In the first aspect of the present invention, the amount of change in absorbance per unit time of the sample reaction solution for enzyme activity measurement is corrected based on the absorbance of the sample reaction solution for enzyme activity measurement. Since a rate measurement value can be obtained even for a highly active enzyme sample that deviates from the reaction conditions, the frequency of retests can be reduced, and reagents and samples are not wasted. In the second aspect of the present invention, when the measurement result is found to be a high-concentration sample, and the re-measurement for obtaining a more accurate enzyme activity value is performed, the sample sampling amount or dilution rate at the time of the re-measurement is automatically adjusted. The re-measurement can be performed easily and with an appropriate sample amount.

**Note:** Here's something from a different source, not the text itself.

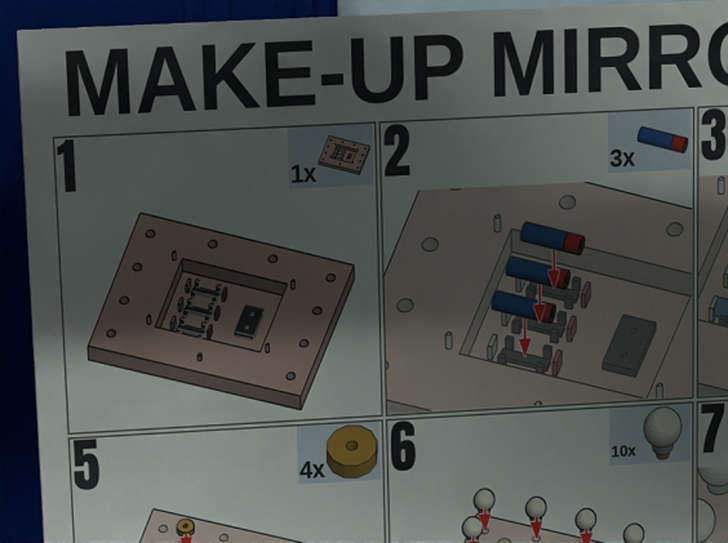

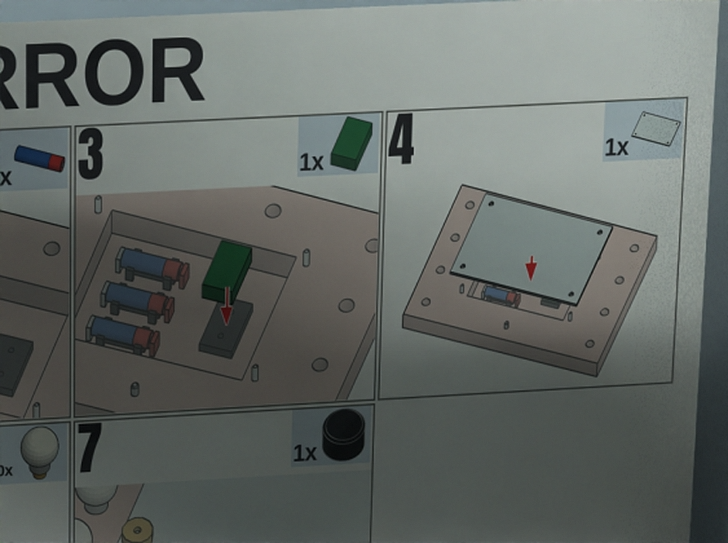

[Brief description of the drawings]

FIG. 1 is a block diagram showing a first invention.

FIG. 2 is a block diagram showing a second invention.

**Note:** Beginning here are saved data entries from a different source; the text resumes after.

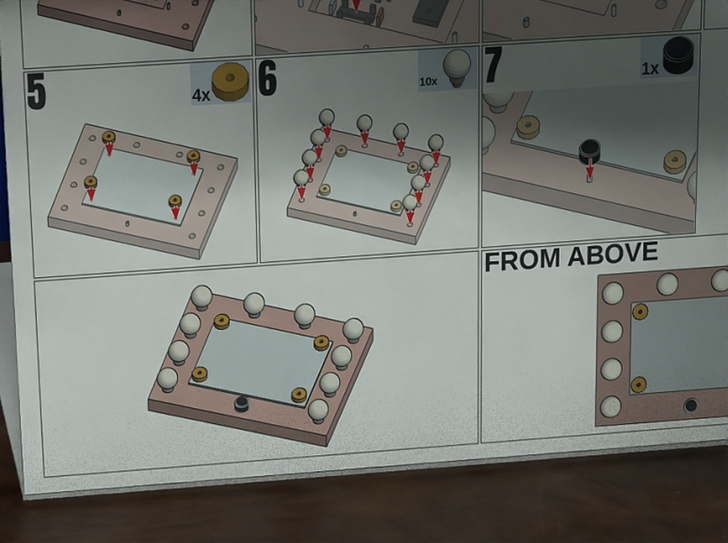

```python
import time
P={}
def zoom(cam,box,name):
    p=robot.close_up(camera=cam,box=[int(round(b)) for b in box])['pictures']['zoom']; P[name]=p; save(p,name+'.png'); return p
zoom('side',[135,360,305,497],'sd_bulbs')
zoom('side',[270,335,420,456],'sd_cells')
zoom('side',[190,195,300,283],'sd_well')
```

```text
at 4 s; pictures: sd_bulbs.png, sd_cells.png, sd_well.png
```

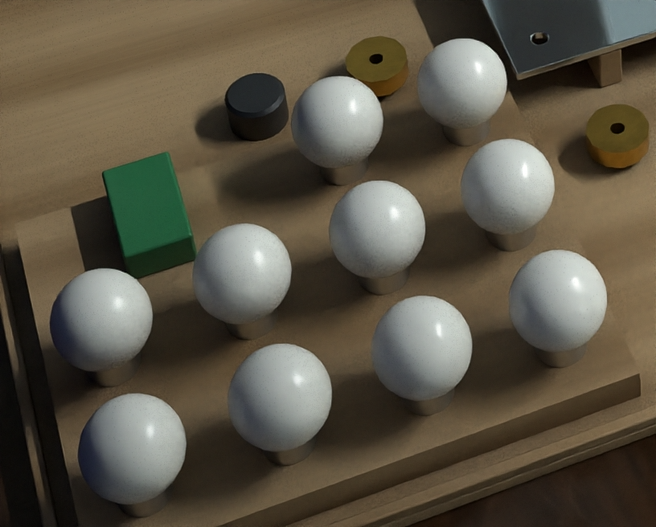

FIG. 3 is a flowchart showing the operation of the first invention.

FIG. 4 is a flowchart showing the operation of the second invention.

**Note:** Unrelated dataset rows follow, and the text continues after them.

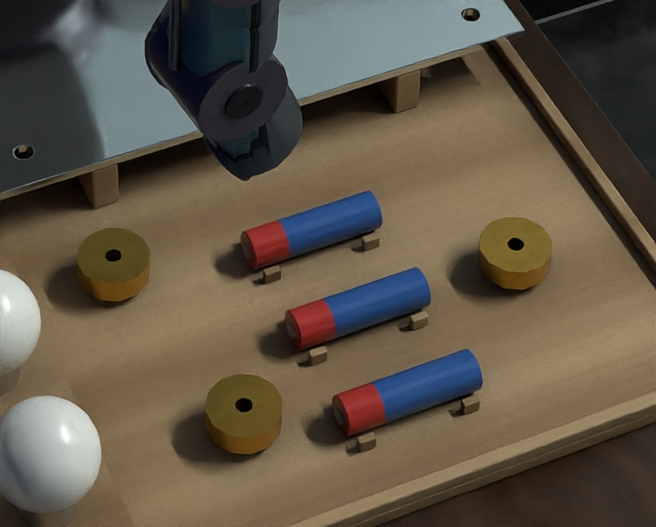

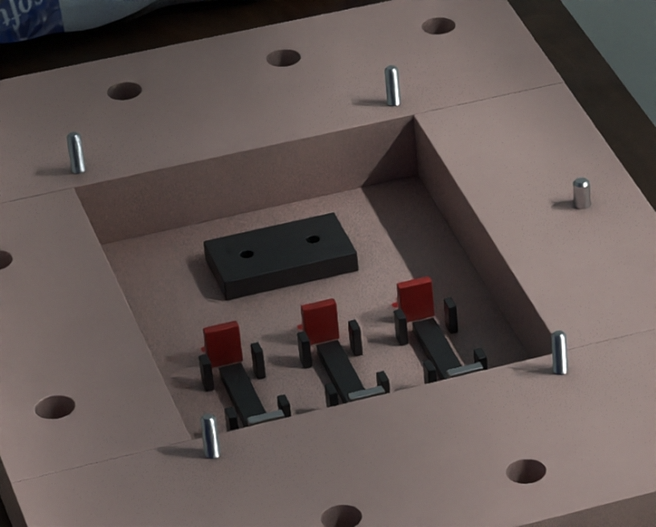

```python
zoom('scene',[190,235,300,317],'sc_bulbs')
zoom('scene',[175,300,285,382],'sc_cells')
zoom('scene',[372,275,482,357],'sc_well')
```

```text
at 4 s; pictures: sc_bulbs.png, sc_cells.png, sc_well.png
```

FIG. 5 is a diagram showing a reaction time course in LDH activity measurement by a rate method.

FIG. 6 is a diagram showing the relationship between the absorbance of an LDH sample reaction solution and the LDH reaction rate.

FIG. 7 is a diagram showing a reaction time course of remeasurement according to the present invention.

FIG. 8 is a graph showing a change over time in absorbance at a measurement wavelength of 340 nm after preparation of an LDH reagent.

[Explanation of symbols]

 2,30 Correction value storage unit 4,32 Correction value selection unit 6,36 Enzyme activity value calculation unit 18,44 Absorbance change amount calculation unit 34 Average correction value calculation unit 38 Reagent blank measurement value storage unit 50 Rate measurement condition storage unit 52 Re-measurement sample volume / dilution ratio calculator

Claims (1)

[Claims] 1. An automatic analyzer for rate measurement for determining an amount of an enzyme in a sample from a change in absorbance per unit time under a constant temperature condition, comprising: a reagent blank measured value storage section for storing a reagent blank solution absorbance; A rate measurement condition storage unit that stores the rate measurement conditions including the reagent amount, the limit absorbance, the end point absorbance, and the measurement time, and the absorbance change per unit time from the absorbance measurement value within the rate measurement time of the sample reaction solution for enzyme activity measurement And a correction value storage unit that stores a correction value for obtaining an amount of change in absorbance per unit time under optimal reaction conditions from the absorbance of the sample reaction solution for enzyme activity measurement. A correction value selection unit that selects a correction value corresponding to the measured absorbance of the sample reaction solution; an average correction value calculation unit that calculates an average value of the selected correction values; An enzyme activity value calculation unit that calculates an enzyme activity value by correcting the measured absorbance change amount per unit time calculated by the amount calculation unit with the average correction value calculated by the average correction value calculation unit; Using the enzyme activity value, the reagent blank measurement value stored in the reagent blank measurement value storage unit, and the rate measurement condition stored in the rate measurement condition storage unit, the sample amount for remeasurement or the sample for remeasurement An automatic analyzer comprising: a remeasurement sample amount / dilution ratio calculation unit for calculating a dilution ratio of the sample.